It does a *lot* of things, all under the umbrella of web-based collaboration. Some examples:
- The document store (with optional versioning control) that you mentioned. This also includes the ability to add additional metadata to the files. For some special document types, you get a special type of library, like a picture gallery for images.
- Lists - sort of like a web version of how business users tend to use Excel, although almost everything in SharePoint is a list at some level, including the document libraries.

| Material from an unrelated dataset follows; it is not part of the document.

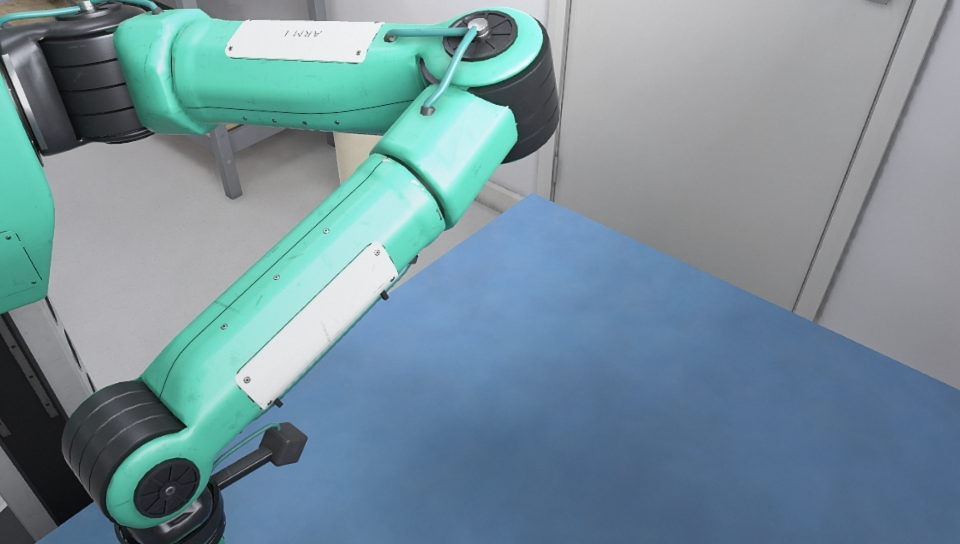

- A very powerful search engine that can index all of the content in SharePoint as well as other locations (file shares, Exchange public folders, other web sites). It has tons of Google-esque features like the ability to do "site:slashdot.org"-type syntax but e.g. instead of specifying a particular site, you can specify a particular metadata field to limit the search to. You can also heavily customize the back-end with lists of noise words, synonyms (e.g. specifying that if someone searches for "IBM", documents that contain "International Business Machines" should also be included), etc.

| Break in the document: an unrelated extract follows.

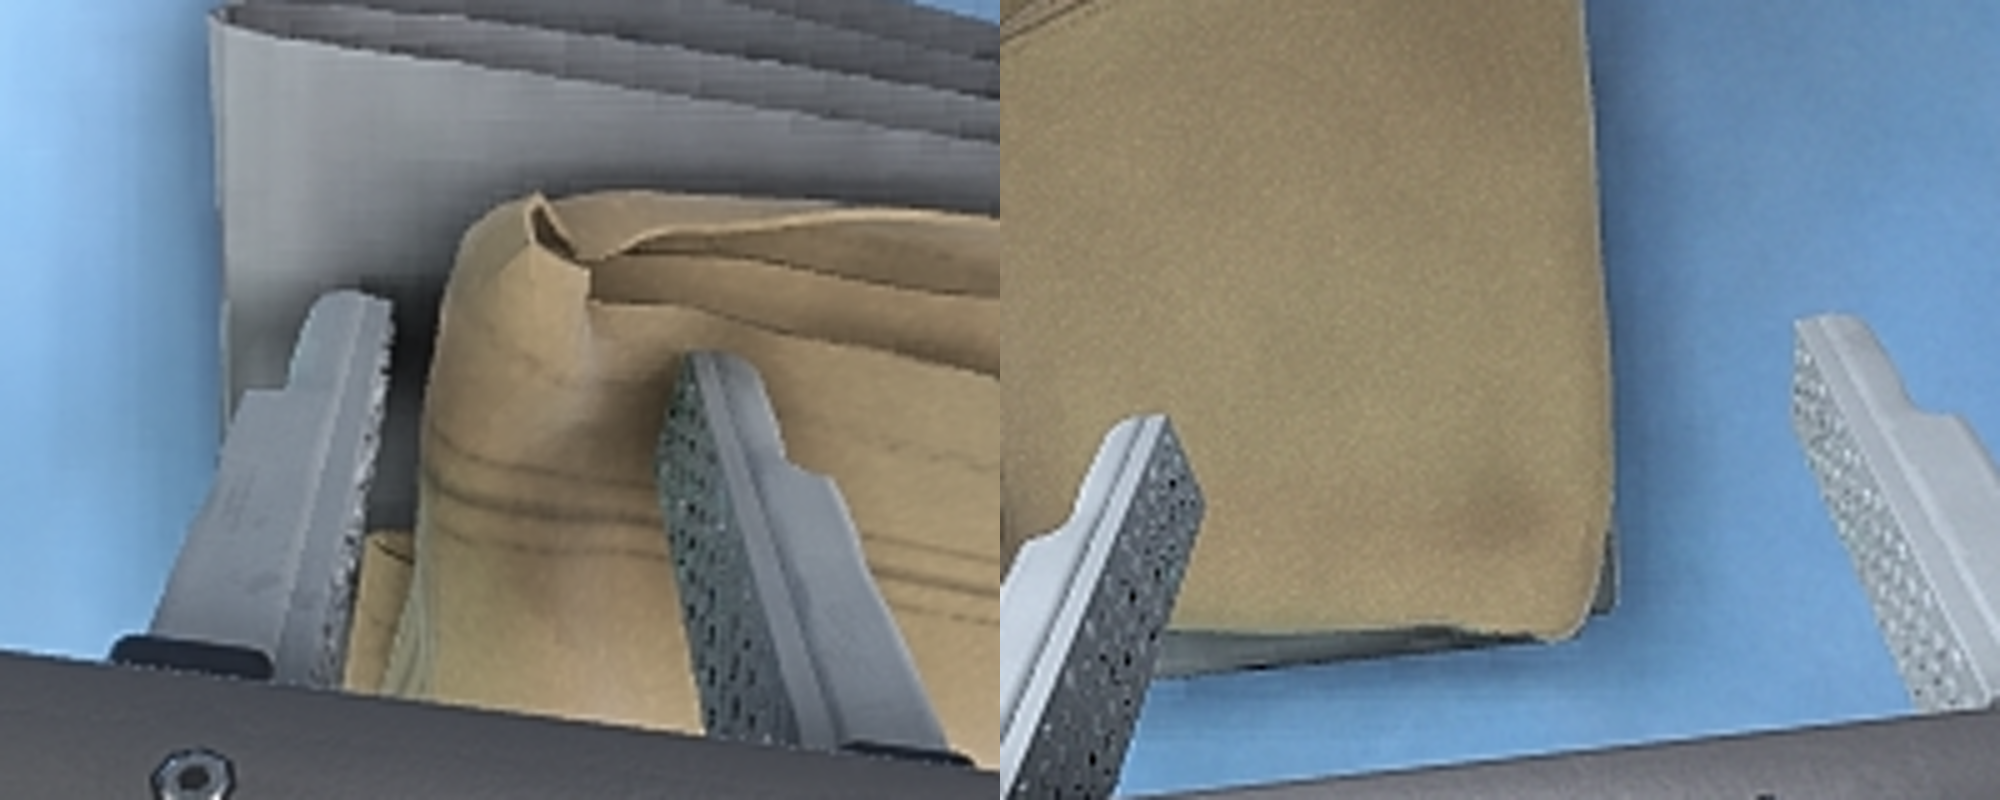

- The whole thing is sort of a MySpace/Facebook for corporations. IE your users can throw together web content without actually knowing HTML, and can e.g. create simple applications vaguely similar to how Excel can.
- From 2007 on, there are a number of specialized library types like discussion boards, blogs, and wikis. Note that the wiki support in particular is *very* limited compared to something like MediaWiki.
- If you buy Enterprise SharePoint CALs for your users, you can make use of some incredibly powerful features like the Business Data Catalogue, which is an interface to SQL/ODBC/OLEDB data, and makes database content available as lists within SharePoint. So if you have e.g. an HR database sitting in Oracle, you can bring it (or at least the non-private data) into SharePoint for your users to use as a canonical version of that information (IE anything they use it for is automatically updated when the database is). Combine this with the Excel Services backend (which lets users set up Excel formulas and macros for online instead of local processing), and they can now make very powerful business web apps.
It's a very, very complicated system and at least today it has a lot of limitations and bugs, but there's also a lot of interesting potential there. I'm not a huge fan of using it myself, but every actual business user I've worked with has loved it to the point that if we replaced all of our fileservers with SharePoint servers, I think they'd be overjoyed.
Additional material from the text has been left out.